By and  on February 11, 2002

NEW YORK -- Could the apparel industry have an Enron in waiting?

Accounting irregularities in the apparel trade have tended to be less sophisticated than the intricate web of global lending, leasing and laundering alleged to have been practiced by the bankrupt energy giant. but it's had its own peculiar brand of numerical improvisation.

"I don't know about today but the fashion world historically has been known for keeping the books fast and loose," said Michael Young, litigation partner at Willkie Farr & Gallagher and an expert on the issue of financial fraud.

Beyond the standard tricks of the trade, such as two sets of books and distorted valuations of inventory, the industry's publicly held firms have had their share of government investigations, criminal indictments, convictions and eye-catching earnings restatements:

Upscale retailer Barneys New York was under investigation by the Manhattan district attorney's office shortly after it filed its Chapter 11 petition in January 1996. The probe involved financial information that the company provided to investors in a private syndication four months prior to the bankruptcy filing. The financial statements used were later "adjusted" during the pro forma period before the company filed its official yearend results. The D.A. subpoenaed numerous Barneys executives, including those in the accounting department. No charges were ever filed and the company exited bankruptcy proceedings in 1999.

In a $130 million fraud scandal, the former Leslie Fay Co. in 1993 said that it discovered that false accounting entries turned profits into losses in 1991 and 1992, causing restatement of those periods and forcing the company into bankruptcy. Paul F. Polishan, former chief financial officer of Leslie Fay who was convicted in July 2000 of orchestrating the elaborate financial fraud, was sentenced to nine years imprisonment last month. Former controller Donald F. Kenia was sentenced in October 2001 to two years in prison, two years of supervised release and 500 hours of community service.

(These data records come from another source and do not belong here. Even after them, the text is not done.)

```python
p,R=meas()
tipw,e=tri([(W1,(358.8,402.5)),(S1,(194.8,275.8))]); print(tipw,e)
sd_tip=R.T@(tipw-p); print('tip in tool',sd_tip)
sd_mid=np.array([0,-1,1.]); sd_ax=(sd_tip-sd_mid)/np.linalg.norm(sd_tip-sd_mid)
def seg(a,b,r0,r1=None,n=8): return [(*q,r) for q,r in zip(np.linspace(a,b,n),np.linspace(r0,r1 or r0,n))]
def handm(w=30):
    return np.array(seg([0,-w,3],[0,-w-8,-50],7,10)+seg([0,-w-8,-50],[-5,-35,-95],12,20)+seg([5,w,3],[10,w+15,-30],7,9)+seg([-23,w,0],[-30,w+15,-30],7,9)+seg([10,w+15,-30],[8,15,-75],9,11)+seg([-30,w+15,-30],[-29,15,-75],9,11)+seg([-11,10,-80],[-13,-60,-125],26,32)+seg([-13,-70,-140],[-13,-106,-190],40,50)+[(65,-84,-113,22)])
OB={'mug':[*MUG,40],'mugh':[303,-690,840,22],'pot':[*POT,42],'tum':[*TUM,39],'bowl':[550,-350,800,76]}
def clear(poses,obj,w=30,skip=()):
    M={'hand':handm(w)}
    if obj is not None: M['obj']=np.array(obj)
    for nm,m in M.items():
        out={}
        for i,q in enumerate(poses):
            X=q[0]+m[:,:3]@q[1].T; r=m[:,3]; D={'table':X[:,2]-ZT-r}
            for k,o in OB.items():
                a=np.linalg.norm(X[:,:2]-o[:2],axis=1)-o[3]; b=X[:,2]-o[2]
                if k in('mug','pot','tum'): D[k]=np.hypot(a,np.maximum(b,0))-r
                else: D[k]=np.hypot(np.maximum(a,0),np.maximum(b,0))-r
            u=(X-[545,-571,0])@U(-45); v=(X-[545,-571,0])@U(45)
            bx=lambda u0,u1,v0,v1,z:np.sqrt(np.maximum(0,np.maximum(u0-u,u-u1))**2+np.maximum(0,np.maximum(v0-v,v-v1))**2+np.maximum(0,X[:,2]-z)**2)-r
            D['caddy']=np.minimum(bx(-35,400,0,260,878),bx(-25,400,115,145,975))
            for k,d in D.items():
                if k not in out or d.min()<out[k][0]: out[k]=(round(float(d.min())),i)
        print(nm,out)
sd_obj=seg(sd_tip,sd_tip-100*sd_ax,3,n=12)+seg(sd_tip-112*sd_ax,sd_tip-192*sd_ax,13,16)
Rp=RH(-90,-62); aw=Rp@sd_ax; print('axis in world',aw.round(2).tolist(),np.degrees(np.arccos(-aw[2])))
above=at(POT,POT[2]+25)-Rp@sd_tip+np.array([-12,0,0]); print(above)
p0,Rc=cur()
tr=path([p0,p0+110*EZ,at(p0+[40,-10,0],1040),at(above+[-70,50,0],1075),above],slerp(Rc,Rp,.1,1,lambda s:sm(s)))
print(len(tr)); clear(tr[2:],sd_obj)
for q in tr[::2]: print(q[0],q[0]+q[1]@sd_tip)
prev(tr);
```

Maurice "Corky" Newman, former chief executive officer of swimwear manufacturer Sirena Apparel Group Inc., and Richard Gerhardt, former cfo, both pled guilty in April 2001 to securities fraud in a Los Angeles federal court. Accounting fraud was one of the counts against them in an October 2000 indictment for their role in the fraud. The two were charged with falsely inflating Sirena's third-quarter 1999 earnings by 30 percent and tampering with computer clocks in order to hold open the quarter long enough to meet analysts' expectations. The company, which entered bankruptcy in June 1999 and emerged in August 2000, has since sold its trademark to New York-based swimwear manufacturer A.H. Schreiber Co.